Four visualization modules for analyzing Quantum-Scaling RL Hybrid Agent performance.

Modules Overview

1. Backend Performance Comparison

Compares IBM vs Russian backends across languages with mean reward and standard deviation.

Visualizations: Bar charts with error bars, grouped bars per language

2. Reward vs Batch Size Scaling

Shows how reward scales with batch size across different model sizes.

Visualizations: Scatter plots, scaling law validation, efficiency heatmaps

3. Cross-Lingual Backend Preference

Displays backend preferences per language based on learned heuristics.

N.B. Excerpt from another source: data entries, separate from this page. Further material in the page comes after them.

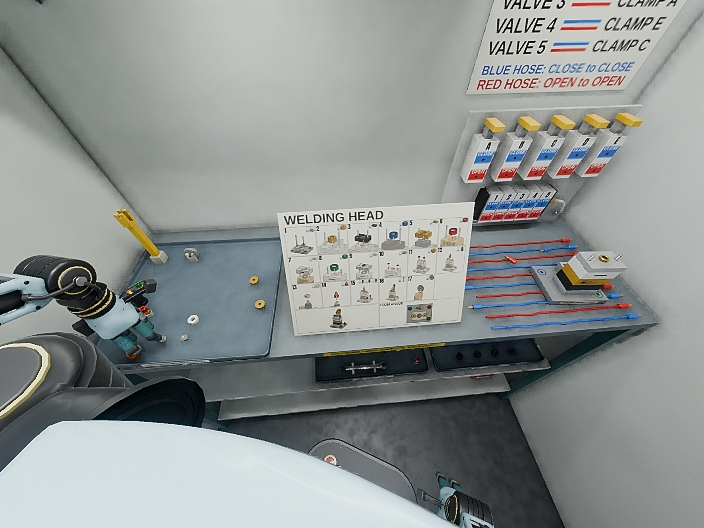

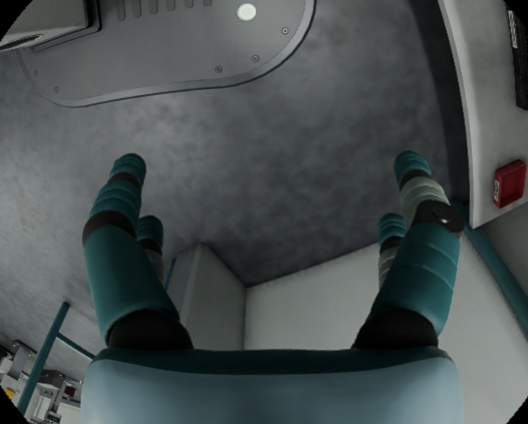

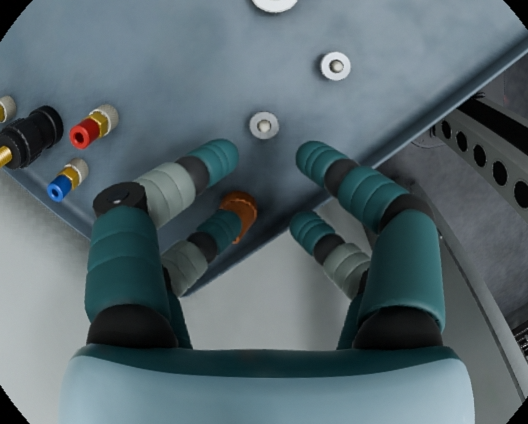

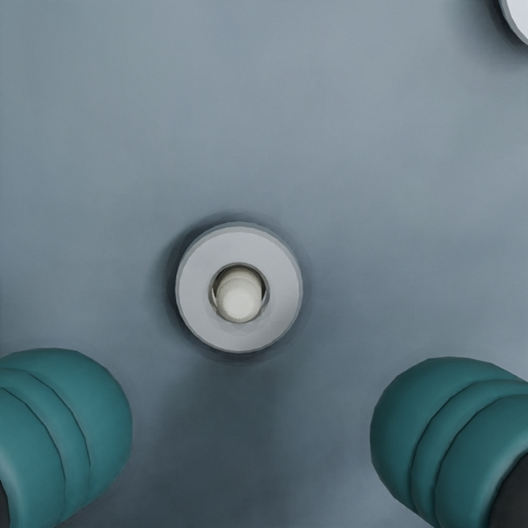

Visualizations: Pie charts, language-backend matrices, horizontal bars

4. Performance Trend Over Edit Cycles

Tracks agent improvement over time through RL retraining and heuristic updates.

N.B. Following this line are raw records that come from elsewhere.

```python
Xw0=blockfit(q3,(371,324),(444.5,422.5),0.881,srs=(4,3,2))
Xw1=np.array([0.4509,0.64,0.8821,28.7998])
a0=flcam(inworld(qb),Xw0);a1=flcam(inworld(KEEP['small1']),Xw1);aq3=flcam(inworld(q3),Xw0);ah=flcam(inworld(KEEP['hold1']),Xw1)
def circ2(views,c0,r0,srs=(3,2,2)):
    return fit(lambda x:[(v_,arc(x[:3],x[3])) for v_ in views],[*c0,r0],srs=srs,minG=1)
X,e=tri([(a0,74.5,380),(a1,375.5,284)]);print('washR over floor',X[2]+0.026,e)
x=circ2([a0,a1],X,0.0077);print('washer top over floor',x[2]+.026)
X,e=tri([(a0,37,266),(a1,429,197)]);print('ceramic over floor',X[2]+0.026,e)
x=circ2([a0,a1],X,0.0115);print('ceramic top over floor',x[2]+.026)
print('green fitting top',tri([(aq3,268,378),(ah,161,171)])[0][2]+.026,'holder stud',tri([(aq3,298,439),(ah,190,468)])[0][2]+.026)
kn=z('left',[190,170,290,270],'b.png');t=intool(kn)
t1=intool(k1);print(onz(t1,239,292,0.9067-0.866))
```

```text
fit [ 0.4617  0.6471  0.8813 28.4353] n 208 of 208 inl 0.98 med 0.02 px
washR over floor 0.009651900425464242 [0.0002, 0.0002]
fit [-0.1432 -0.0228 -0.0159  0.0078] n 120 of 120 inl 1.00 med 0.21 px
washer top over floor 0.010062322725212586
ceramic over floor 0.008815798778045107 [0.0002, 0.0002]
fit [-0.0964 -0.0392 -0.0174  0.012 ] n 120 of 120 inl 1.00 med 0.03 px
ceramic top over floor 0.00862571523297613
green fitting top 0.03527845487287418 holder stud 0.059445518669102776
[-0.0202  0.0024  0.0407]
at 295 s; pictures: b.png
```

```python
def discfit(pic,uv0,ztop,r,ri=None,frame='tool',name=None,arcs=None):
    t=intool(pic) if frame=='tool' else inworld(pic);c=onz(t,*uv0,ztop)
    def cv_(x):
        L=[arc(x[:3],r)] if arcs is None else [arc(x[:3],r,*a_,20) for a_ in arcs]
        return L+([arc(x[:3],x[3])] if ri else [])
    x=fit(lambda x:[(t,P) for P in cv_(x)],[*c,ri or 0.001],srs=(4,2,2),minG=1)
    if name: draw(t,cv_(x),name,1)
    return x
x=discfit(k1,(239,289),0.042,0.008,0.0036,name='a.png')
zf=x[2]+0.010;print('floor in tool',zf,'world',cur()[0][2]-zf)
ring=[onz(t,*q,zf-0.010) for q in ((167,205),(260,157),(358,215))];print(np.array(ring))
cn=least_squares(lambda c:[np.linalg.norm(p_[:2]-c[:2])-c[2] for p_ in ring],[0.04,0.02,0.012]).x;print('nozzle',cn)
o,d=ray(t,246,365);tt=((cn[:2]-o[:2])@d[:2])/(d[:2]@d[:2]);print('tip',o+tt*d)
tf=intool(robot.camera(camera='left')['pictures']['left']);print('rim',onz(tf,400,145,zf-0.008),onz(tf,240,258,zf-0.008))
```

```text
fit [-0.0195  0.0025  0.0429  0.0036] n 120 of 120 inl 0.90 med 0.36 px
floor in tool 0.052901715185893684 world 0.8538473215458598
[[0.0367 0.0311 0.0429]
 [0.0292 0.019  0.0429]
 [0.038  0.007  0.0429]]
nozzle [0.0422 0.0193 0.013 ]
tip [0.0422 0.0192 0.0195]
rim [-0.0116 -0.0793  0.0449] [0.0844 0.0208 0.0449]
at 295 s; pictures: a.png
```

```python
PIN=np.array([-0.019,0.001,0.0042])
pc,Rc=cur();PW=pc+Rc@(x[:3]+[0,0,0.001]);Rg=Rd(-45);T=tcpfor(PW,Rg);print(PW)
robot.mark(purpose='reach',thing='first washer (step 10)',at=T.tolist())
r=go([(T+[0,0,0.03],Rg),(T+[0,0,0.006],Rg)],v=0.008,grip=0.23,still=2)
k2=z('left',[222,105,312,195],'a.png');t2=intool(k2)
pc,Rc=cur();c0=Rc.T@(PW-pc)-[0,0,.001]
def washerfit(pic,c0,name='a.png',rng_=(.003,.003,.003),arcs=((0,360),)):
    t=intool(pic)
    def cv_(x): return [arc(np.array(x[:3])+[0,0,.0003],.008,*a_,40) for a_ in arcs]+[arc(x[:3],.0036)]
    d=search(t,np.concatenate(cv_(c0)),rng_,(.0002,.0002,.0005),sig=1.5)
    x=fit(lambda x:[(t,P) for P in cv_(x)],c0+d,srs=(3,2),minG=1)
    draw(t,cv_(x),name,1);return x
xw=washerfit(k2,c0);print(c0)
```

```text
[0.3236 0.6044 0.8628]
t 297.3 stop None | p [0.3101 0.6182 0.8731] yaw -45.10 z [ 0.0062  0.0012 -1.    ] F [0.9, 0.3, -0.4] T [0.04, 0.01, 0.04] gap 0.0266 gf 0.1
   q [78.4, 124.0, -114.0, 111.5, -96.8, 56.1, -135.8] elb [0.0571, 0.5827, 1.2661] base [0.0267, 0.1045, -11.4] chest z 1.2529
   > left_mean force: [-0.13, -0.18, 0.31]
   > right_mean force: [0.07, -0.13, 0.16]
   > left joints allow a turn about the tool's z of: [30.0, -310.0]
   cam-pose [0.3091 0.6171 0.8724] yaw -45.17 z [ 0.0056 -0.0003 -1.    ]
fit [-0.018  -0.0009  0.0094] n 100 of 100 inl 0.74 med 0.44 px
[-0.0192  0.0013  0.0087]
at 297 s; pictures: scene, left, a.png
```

Visualizations: Line plots with moving average, stacked area charts, learning curves

Quick Start

# Run demo (generates 11 visualizations)
cd agent/visualizations
python demo_all_visualizations.py

Usage Example

from Backend_Performance_Comparison import plot_backend_performance_comparison

backend_performance = {
    'ibm': [0.807, 0.785, 0.820],
    'russian': [0.825, 0.810, 0.840]
}

plot_backend_performance_comparison(backend_performance, 'output.png')

Integration

from quantum_scaling_rl_hybrid import QuantumScalingRLHybrid
from visualizations.Backend_Performance_Comparison import plot_backend_performance_comparison

agent = QuantumScalingRLHybrid()
# ... run edit cycles ...
stats = agent.get_statistics()
plot_backend_performance_comparison(stats['backend_performance'])

Dependencies

pip install matplotlib numpy

Files

  • Backend_Performance_Comparison.py - Backend comparison charts
  • Reward_vs_BatchSize_Scaling.py - Batch size scaling analysis
  • Cross_Lingual_Backend_Preference.py - Language preference visualization
  • Performance_Trend_Over_Edit_Cycles.py - Performance trend tracking
  • demo_all_visualizations.py - Complete demo script

Output

All visualizations are 300 DPI PNG files with professional styling, clear labels, and color-coded data.